General practice acts for many as the front door to accessing health services. But as with all parts of the health system, the restrictions imposed by the last few months of lockdown have significantly affected how GP surgeries – and indeed all primary care – have been able to operate. So what has changed, and is there anything from this that we want to keep for the future?
There is limited data to support our understanding of what happens in general practice, and the pressures of lockdown have hampered our knowledge even further. The new release of data on appointments in general practice – despite some concerns around its quality and robustness – allows us to start asking some questions around how activity has changed over the last few months and the implications for staff and patients.
People saw their GP less
The latest NHS Digital data shows that there were one third fewer GP appointments in April and May this year compared to April and May 2019, continuing the pattern that began in March. That is consistent with Public Health England data showing drops in consultation rates for a range of conditions.
By the time lockdown measures were announced on 23rd March, the number of appointments had fallen significantly.

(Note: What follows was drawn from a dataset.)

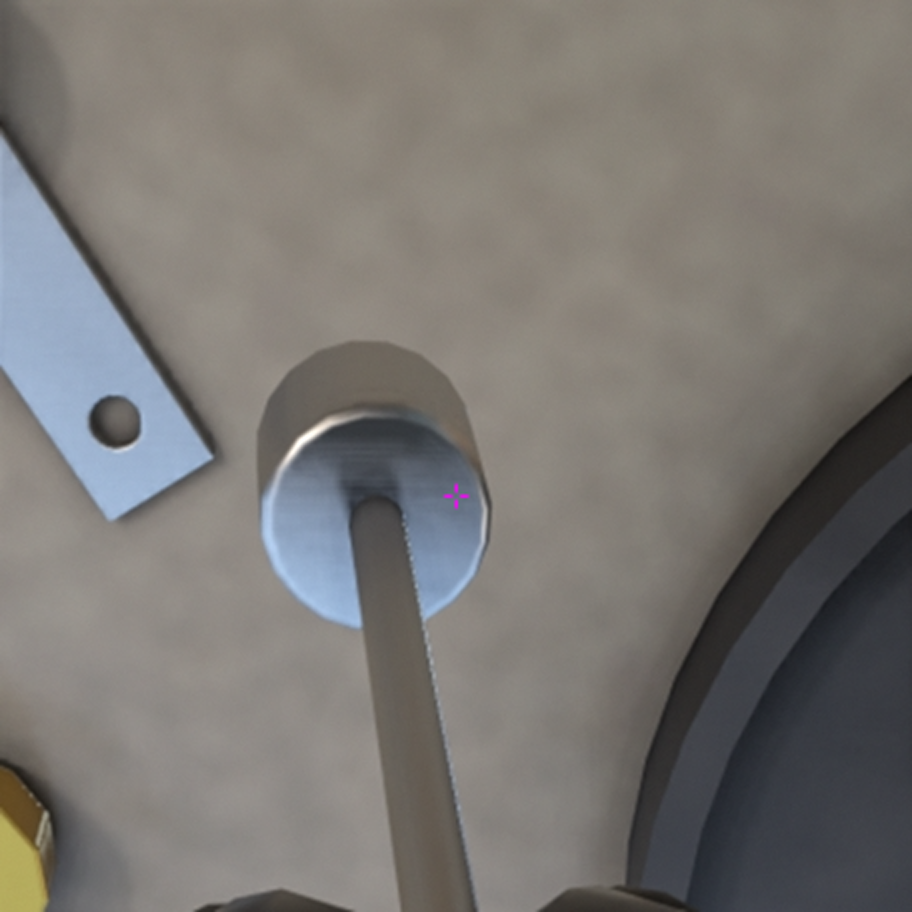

Within a fortnight, the government was encouraging people to “get help if they need it” – but the numbers of appointments were still well below what we might expect in usual times.
The ways that people are seeing their GP have changed
While it is perhaps not a surprise that appointment numbers have not yet bounced back to pre-Covid levels, there is data to suggest that if and when the numbers do recover, the types of consultations offered will have changed.
In February and before, face-to-face appointments outnumbered telephone appointments by more than five to one. Yet by April and for the first time, NHS Digital reported more telephone consultations taking place than face-to-face. It is difficult to tell from the data we have whether those face-to-face appointments have been replaced by other modes.
That data does not capture the extent to which online appointments have been used, and these are likely to be underreported in the appointments dataset[i]. This is difficult as online appointments are not always coded correctly – as recording systems require GPs (or other practice staff) to switch code settings between consultation types. For simplicity, shifts are often set to the type that the majority of consultations will be (e.g. face-to-face or telephone), and it can be easy to forget to switch to the appropriate consultation type.
But other data backs up the shift to online delivery: RCGP research surveillance data suggests that in the four weeks to 21st June, more than seven in 10 routine consultations were conducted remotely.
Alongside fewer appointments happening ‘in the flesh’ and fewer referrals to hospital settings, it seems there may also have been a shift in how patients have sought out primary care – perhaps from fear of contracting the coronavirus.
An opportunity for change?
The proportion of appointments booked more than a week in advance has dropped (see chart below), and the proportion of appointments booked and seen on the same day has increased from 42% in April and May last year to 63% this year.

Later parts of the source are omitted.